Image Credit: R. Melman


Unlettered, the post-punk studio project led by Mike Knowlton (Gapeseed, Poem Rocket), has always worked in tension: guitars detuned until they shimmer and scrape, basslines that pulse like a distant warning system, rhythms that blur the line between mechanical and human. On Devil's Bowl, that pressure extends beyond the self. It doesn't build, it spreads.


This record turns its attention outward, toward a culture saturated in spectacle, toward systems that feel simultaneously fragile and immovable. Identity flickers between authenticity and performance. Assurance masquerades as knowledge. The public square swells with volume, but meaning slips through the cracks. The songs move like transmissions from a landscape where consensus has eroded and the ground itself feels provisional.

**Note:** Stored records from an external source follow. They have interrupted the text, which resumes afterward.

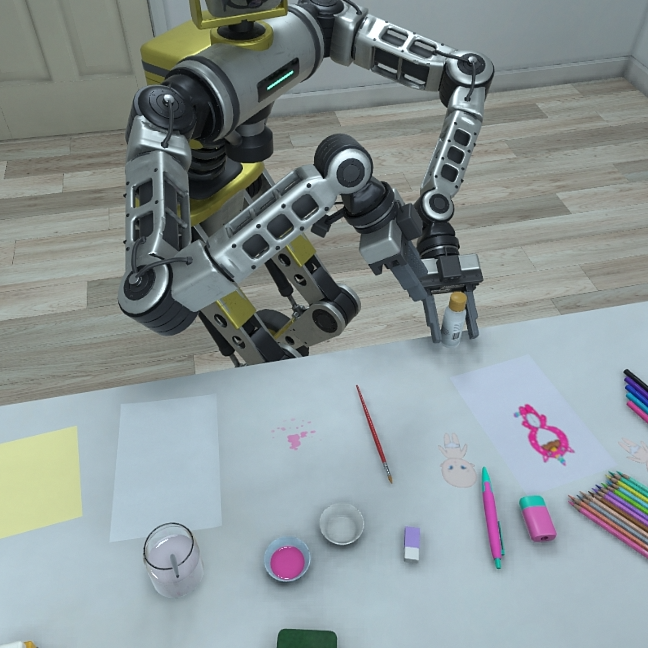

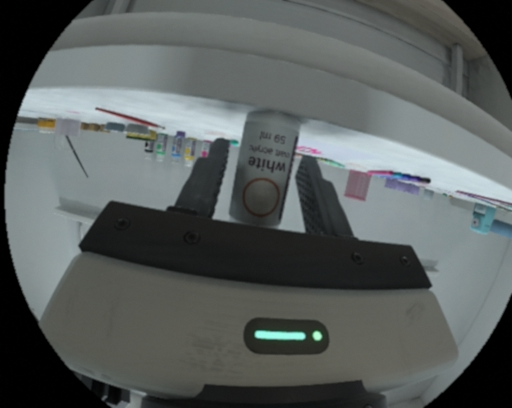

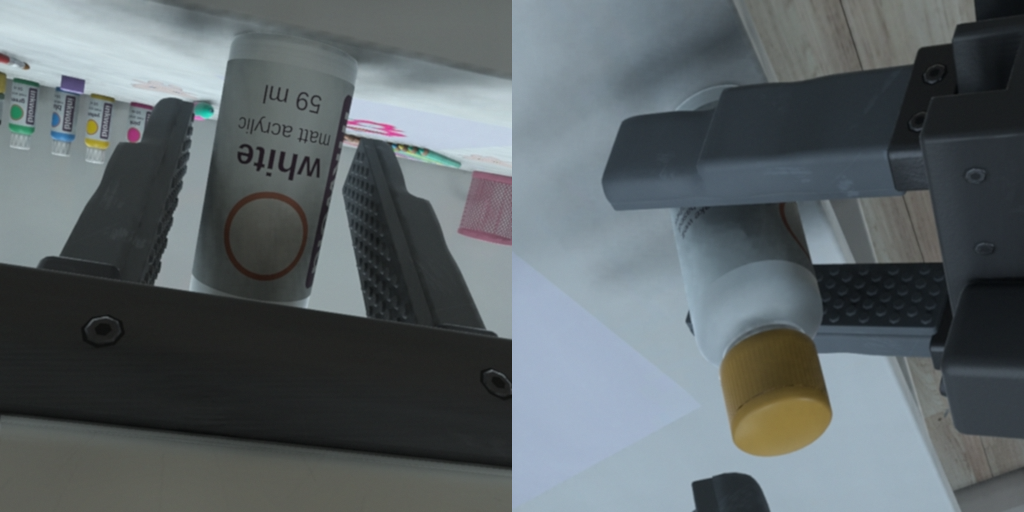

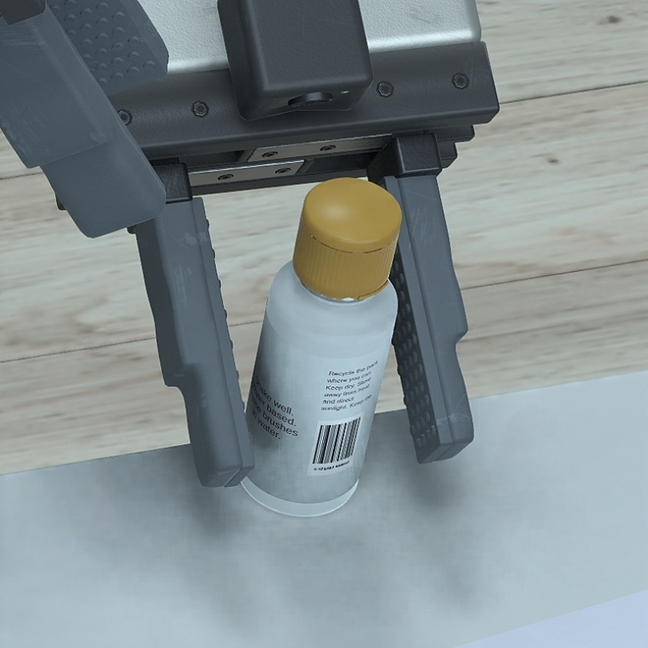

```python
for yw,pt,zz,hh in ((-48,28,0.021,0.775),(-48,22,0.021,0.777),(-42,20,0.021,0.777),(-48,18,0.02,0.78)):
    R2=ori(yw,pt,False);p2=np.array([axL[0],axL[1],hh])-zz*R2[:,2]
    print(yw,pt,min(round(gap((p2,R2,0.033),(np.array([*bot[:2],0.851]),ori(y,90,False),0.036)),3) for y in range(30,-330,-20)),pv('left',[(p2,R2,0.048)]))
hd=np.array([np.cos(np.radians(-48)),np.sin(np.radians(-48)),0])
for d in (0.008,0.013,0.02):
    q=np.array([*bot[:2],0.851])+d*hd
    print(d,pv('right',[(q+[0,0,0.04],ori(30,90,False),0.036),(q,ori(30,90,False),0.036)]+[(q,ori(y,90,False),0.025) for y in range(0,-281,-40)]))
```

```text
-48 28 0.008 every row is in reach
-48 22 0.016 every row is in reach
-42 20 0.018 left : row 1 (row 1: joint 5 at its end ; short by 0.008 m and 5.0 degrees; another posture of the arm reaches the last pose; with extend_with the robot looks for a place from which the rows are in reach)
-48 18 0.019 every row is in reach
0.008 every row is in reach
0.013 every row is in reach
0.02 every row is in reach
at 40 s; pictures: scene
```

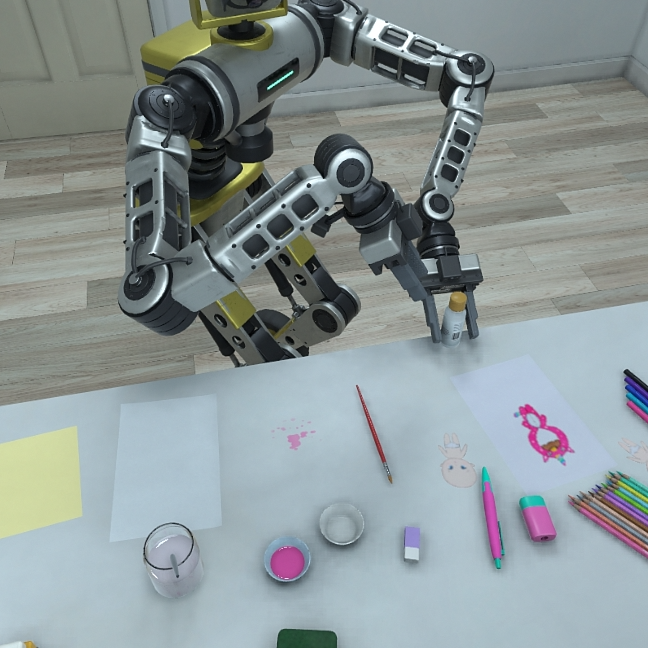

Musically, Devil's Bowl tightens the screws. Guitars grind and recoil. Bass carries the melodic weight like a slow-moving storm front. Vocals, written and performed by Knowlton alongside co-lyricist Kelly Grimm, shift between incantation and observation, rarely offering comfort, never offering easy resolution. On two tracks, Peter Gordon, Knowlton's longtime bandmate in Gapeseed and Poem Rocket, plays drums, reconnecting the present tense of Unlettered with the physical momentum of its past.
This is not a protest record, though it vibrates with unrest. It is not a manifesto, though it circles questions of power, performance, and collapse. It is not a diagnosis — more like a fever reading.


If Five Mile Point traced personal transition, loss, memory, the weight of what lingers, then Devil's Bowl widens the aperture. The grief turns structural. The introspection turns civic. The tension that defined earlier work hasn't dissipated, it has scaled up, pressing against something larger than the self.


Stand in the bowl long enough and the air begins to vibrate. Whether that vibration signals collapse or transformation is left unresolved.